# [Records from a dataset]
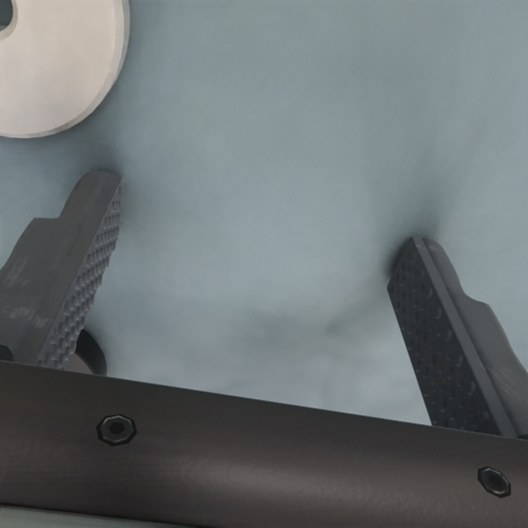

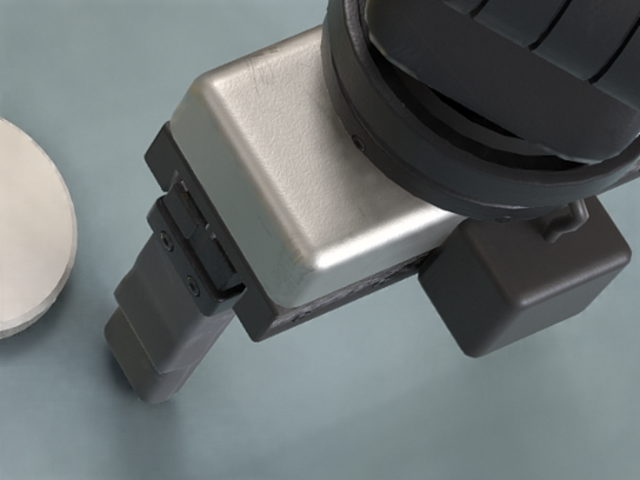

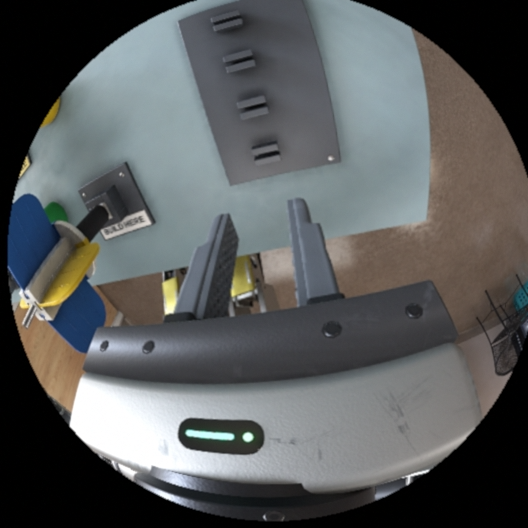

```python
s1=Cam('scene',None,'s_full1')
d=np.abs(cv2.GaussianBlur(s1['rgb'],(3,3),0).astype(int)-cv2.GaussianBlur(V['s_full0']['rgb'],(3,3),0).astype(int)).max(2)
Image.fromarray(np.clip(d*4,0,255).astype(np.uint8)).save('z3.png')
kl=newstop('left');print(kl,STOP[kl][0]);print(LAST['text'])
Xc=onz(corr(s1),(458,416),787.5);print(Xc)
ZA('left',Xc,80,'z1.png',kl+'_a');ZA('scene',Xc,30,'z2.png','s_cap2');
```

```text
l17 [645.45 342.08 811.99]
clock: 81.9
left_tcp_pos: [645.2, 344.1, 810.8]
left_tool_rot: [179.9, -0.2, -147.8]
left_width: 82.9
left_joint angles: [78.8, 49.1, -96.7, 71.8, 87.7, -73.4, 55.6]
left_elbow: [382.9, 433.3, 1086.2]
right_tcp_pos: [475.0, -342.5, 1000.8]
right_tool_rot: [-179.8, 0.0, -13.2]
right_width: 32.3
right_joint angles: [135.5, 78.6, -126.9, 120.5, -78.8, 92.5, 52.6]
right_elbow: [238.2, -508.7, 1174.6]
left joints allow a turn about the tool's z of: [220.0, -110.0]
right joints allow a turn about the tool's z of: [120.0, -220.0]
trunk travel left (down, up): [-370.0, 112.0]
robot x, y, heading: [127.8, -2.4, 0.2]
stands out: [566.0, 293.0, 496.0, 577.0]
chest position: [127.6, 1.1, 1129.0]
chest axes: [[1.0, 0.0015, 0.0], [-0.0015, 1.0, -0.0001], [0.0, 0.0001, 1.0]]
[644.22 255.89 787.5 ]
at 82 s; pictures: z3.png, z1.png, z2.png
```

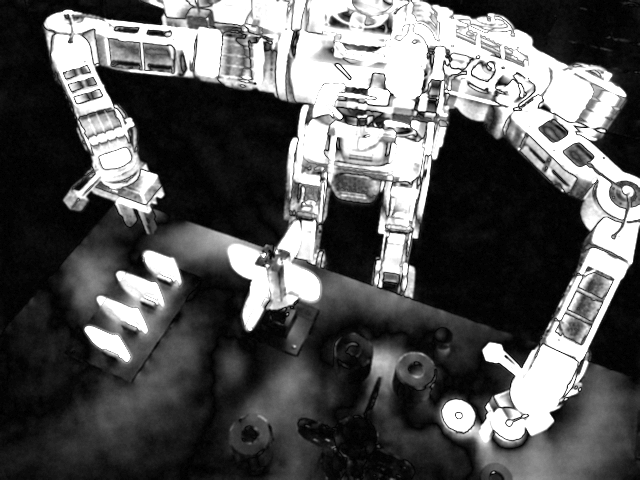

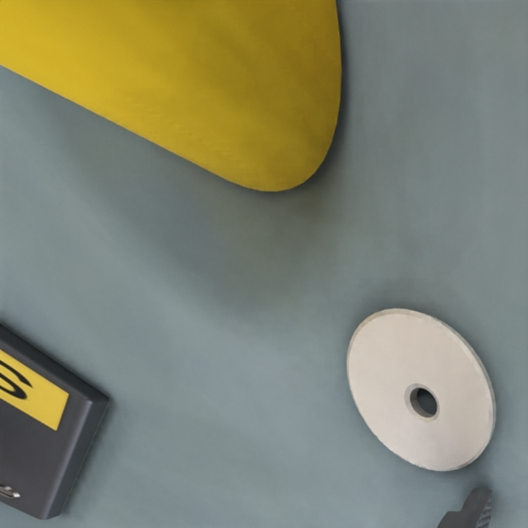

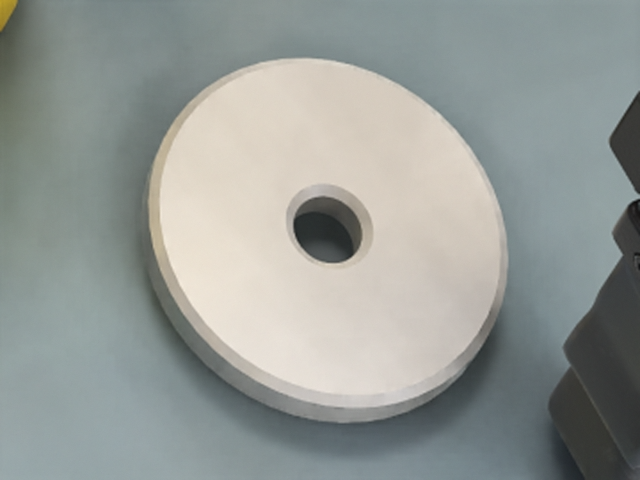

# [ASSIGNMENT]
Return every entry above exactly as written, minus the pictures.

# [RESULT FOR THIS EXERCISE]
```python
s1=Cam('scene',None,'s_full1')
d=np.abs(cv2.GaussianBlur(s1['rgb'],(3,3),0).astype(int)-cv2.GaussianBlur(V['s_full0']['rgb'],(3,3),0).astype(int)).max(2)
Image.fromarray(np.clip(d*4,0,255).astype(np.uint8)).save('z3.png')
kl=newstop('left');print(kl,STOP[kl][0]);print(LAST['text'])
Xc=onz(corr(s1),(458,416),787.5);print(Xc)
ZA('left',Xc,80,'z1.png',kl+'_a');ZA('scene',Xc,30,'z2.png','s_cap2');
```

```text
l17 [645.45 342.08 811.99]
clock: 81.9
left_tcp_pos: [645.2, 344.1, 810.8]
left_tool_rot: [179.9, -0.2, -147.8]
left_width: 82.9
left_joint angles: [78.8, 49.1, -96.7, 71.8, 87.7, -73.4, 55.6]
left_elbow: [382.9, 433.3, 1086.2]
right_tcp_pos: [475.0, -342.5, 1000.8]
right_tool_rot: [-179.8, 0.0, -13.2]
right_width: 32.3
right_joint angles: [135.5, 78.6, -126.9, 120.5, -78.8, 92.5, 52.6]
right_elbow: [238.2, -508.7, 1174.6]
left joints allow a turn about the tool's z of: [220.0, -110.0]
right joints allow a turn about the tool's z of: [120.0, -220.0]
trunk travel left (down, up): [-370.0, 112.0]
robot x, y, heading: [127.8, -2.4, 0.2]
stands out: [566.0, 293.0, 496.0, 577.0]
chest position: [127.6, 1.1, 1129.0]
chest axes: [[1.0, 0.0015, 0.0], [-0.0015, 1.0, -0.0001], [0.0, 0.0001, 1.0]]
[644.22 255.89 787.5 ]
at 82 s; pictures: z3.png, z1.png, z2.png
```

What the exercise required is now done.